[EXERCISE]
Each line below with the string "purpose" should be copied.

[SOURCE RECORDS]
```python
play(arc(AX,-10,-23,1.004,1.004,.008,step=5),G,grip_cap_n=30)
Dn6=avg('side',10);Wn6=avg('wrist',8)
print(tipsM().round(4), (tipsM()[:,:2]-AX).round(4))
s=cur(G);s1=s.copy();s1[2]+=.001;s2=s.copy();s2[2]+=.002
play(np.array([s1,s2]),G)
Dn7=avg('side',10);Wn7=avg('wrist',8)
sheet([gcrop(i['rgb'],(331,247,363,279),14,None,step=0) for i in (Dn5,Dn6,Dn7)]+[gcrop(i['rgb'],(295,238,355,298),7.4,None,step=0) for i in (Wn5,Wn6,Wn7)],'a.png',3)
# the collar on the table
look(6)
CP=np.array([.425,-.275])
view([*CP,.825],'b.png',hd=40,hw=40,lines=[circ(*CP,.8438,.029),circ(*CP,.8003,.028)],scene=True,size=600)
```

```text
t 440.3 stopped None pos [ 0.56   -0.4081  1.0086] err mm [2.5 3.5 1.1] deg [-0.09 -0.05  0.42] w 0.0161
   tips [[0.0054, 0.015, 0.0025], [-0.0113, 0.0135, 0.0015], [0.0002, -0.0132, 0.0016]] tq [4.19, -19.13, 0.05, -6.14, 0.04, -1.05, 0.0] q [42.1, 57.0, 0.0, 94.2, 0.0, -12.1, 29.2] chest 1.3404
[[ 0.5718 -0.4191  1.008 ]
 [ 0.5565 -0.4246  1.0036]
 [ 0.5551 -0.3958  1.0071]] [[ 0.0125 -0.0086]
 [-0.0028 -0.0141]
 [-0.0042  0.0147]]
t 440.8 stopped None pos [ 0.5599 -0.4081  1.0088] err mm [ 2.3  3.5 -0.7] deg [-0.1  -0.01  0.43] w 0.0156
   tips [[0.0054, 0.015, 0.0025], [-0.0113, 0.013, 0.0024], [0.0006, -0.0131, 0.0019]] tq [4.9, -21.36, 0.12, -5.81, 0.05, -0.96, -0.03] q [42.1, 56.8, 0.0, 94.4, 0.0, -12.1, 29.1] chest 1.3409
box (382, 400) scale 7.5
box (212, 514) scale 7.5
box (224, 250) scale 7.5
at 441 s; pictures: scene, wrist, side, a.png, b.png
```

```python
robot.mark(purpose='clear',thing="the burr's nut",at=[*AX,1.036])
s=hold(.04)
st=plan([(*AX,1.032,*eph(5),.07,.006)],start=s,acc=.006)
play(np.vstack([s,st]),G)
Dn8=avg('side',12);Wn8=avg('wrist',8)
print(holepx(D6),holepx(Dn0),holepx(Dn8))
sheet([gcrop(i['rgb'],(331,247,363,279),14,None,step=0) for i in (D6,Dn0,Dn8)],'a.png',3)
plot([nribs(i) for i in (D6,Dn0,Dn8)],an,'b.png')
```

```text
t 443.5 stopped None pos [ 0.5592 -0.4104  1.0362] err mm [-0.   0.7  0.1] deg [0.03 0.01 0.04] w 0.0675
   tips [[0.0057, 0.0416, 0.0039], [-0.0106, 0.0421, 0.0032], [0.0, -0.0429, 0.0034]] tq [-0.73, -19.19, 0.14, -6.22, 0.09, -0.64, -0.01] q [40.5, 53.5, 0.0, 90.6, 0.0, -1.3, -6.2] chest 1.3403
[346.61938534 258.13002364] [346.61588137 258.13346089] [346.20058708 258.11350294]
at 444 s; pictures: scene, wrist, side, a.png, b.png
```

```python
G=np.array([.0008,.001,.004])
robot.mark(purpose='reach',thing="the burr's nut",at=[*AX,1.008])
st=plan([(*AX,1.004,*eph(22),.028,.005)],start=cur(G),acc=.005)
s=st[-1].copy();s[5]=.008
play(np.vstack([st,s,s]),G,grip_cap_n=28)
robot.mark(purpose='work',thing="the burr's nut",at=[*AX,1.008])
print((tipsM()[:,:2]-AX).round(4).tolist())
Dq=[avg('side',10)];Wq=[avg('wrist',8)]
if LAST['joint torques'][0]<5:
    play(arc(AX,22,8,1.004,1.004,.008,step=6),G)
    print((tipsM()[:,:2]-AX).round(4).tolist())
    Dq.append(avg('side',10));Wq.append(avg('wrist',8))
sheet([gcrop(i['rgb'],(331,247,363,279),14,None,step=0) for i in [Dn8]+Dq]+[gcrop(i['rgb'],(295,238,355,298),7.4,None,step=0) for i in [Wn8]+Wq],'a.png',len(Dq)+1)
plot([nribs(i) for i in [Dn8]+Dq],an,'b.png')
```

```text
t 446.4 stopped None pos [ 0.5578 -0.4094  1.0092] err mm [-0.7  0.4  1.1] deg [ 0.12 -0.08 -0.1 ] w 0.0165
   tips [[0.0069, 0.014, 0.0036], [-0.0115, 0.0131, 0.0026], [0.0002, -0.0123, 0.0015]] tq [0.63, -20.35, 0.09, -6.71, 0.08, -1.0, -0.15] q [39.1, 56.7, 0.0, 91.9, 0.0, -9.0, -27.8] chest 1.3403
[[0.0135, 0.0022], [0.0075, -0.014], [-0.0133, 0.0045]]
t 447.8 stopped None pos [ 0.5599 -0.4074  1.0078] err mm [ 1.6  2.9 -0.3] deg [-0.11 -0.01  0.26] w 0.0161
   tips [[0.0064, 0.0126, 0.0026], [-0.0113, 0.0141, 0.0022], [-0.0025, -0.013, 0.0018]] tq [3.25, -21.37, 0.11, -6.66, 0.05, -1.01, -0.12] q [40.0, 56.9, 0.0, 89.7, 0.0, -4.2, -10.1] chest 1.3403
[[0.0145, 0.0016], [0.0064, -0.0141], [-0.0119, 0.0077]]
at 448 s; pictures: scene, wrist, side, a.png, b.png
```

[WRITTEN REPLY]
robot.mark(purpose='clear',thing="the burr's nut",at=[*AX,1.036])
robot.mark(purpose='reach',thing="the burr's nut",at=[*AX,1.008])
robot.mark(purpose='work',thing="the burr's nut",at=[*AX,1.008])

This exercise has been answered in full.